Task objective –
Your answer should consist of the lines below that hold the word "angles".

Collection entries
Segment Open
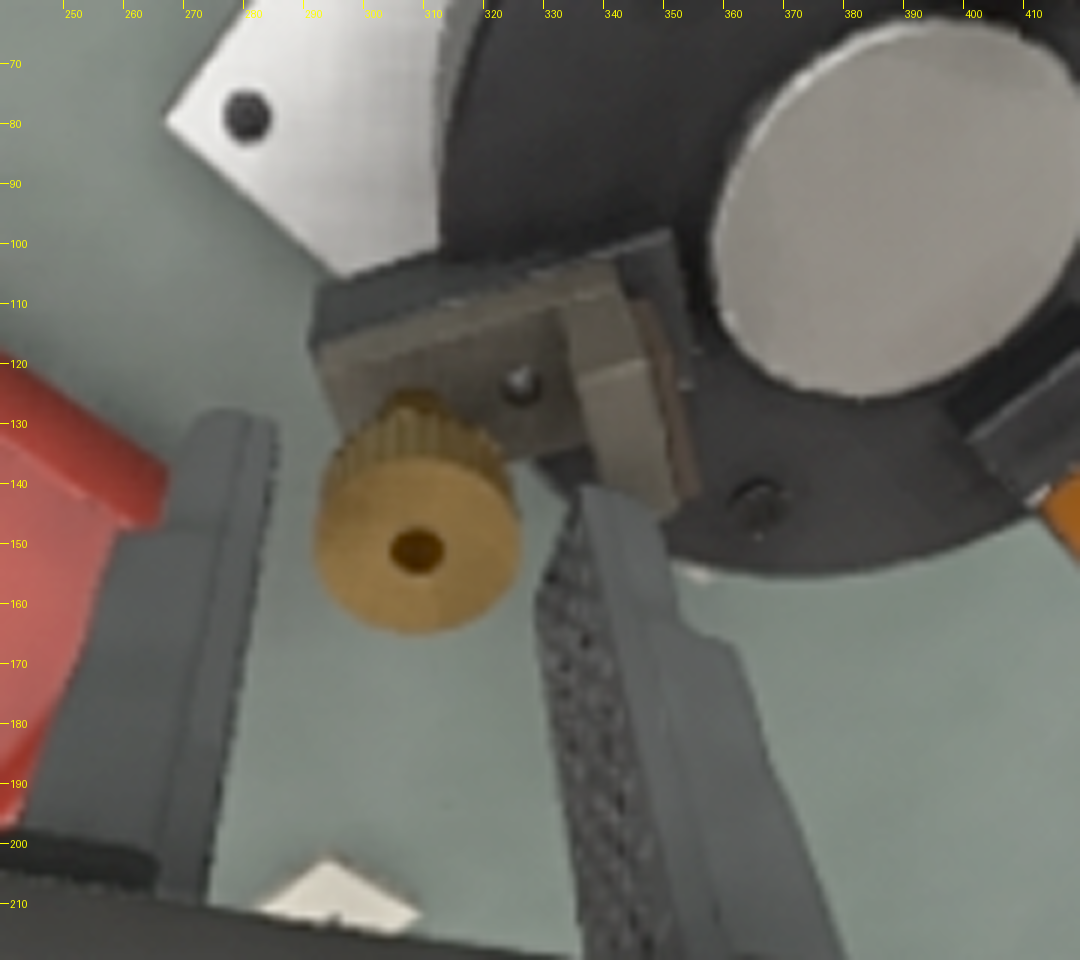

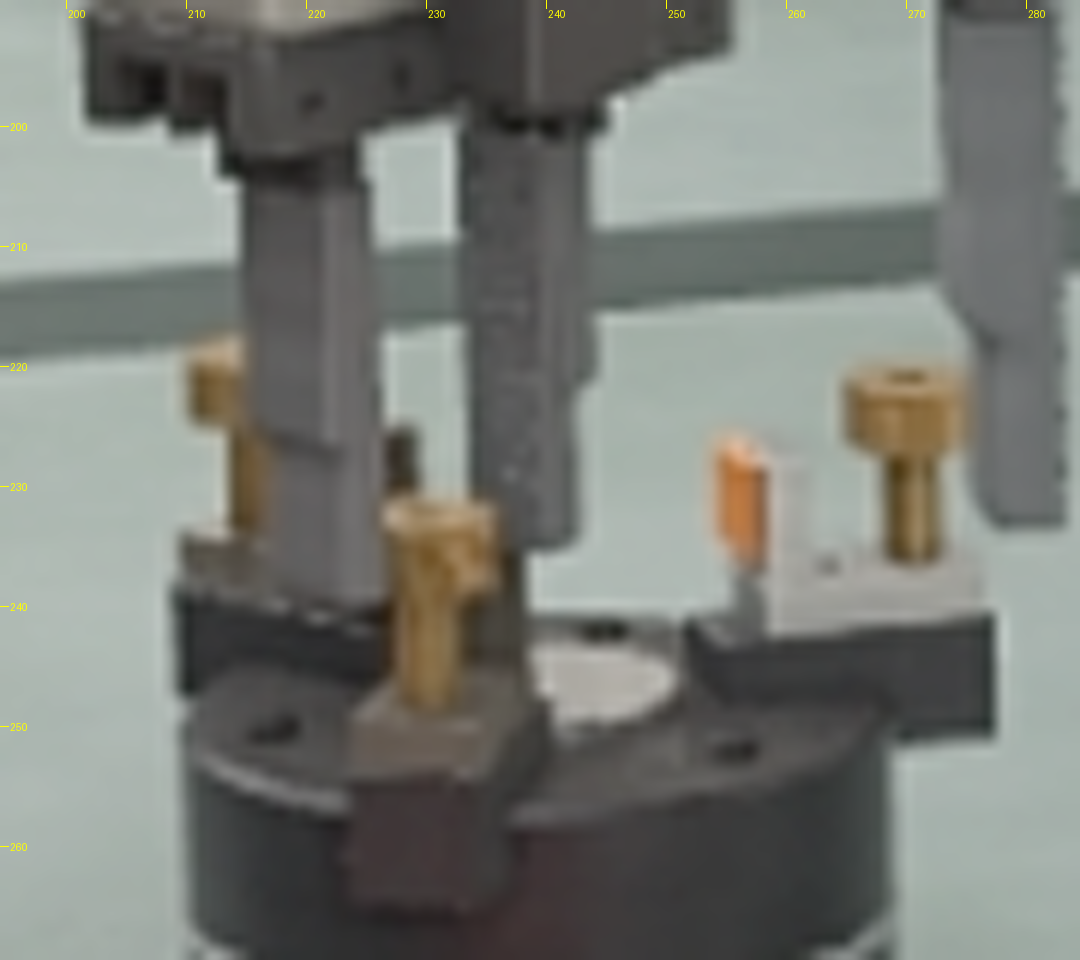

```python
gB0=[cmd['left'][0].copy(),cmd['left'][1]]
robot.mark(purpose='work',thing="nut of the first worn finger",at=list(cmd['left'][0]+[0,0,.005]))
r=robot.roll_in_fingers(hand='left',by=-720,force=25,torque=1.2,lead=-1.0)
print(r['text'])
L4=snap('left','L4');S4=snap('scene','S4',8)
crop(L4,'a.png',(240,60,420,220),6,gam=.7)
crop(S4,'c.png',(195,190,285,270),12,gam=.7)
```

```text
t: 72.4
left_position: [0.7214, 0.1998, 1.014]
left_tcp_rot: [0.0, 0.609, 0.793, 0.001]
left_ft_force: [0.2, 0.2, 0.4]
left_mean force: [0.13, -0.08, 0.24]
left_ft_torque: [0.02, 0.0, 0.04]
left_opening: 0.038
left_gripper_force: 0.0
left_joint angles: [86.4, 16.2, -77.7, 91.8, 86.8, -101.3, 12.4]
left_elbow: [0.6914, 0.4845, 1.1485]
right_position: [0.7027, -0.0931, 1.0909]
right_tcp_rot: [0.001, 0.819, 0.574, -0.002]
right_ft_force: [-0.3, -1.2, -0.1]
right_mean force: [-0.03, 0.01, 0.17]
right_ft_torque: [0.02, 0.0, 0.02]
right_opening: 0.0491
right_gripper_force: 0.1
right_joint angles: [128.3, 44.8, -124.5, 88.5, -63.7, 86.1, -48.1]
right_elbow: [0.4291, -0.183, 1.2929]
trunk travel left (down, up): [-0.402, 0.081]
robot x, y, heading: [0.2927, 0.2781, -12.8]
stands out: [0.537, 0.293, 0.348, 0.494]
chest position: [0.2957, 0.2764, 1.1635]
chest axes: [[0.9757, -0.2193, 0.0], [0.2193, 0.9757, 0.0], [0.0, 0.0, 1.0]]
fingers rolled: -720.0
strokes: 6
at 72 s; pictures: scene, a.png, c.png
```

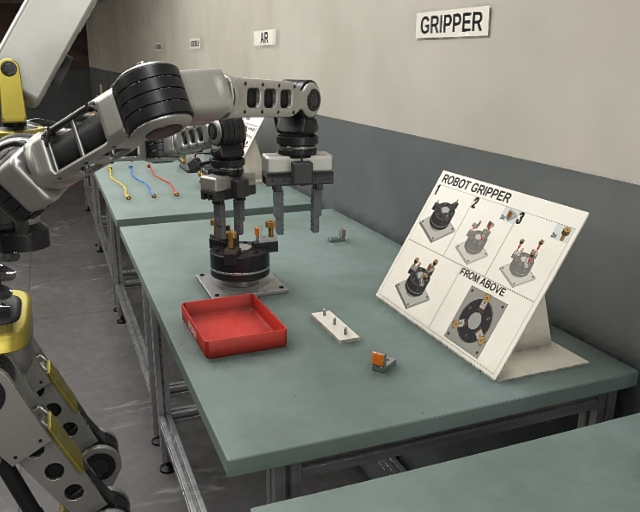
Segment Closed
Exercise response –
left_joint angles: [86.4, 16.2, -77.7, 91.8, 86.8, -101.3, 12.4]
right_joint angles: [128.3, 44.8, -124.5, 88.5, -63.7, 86.1, -48.1]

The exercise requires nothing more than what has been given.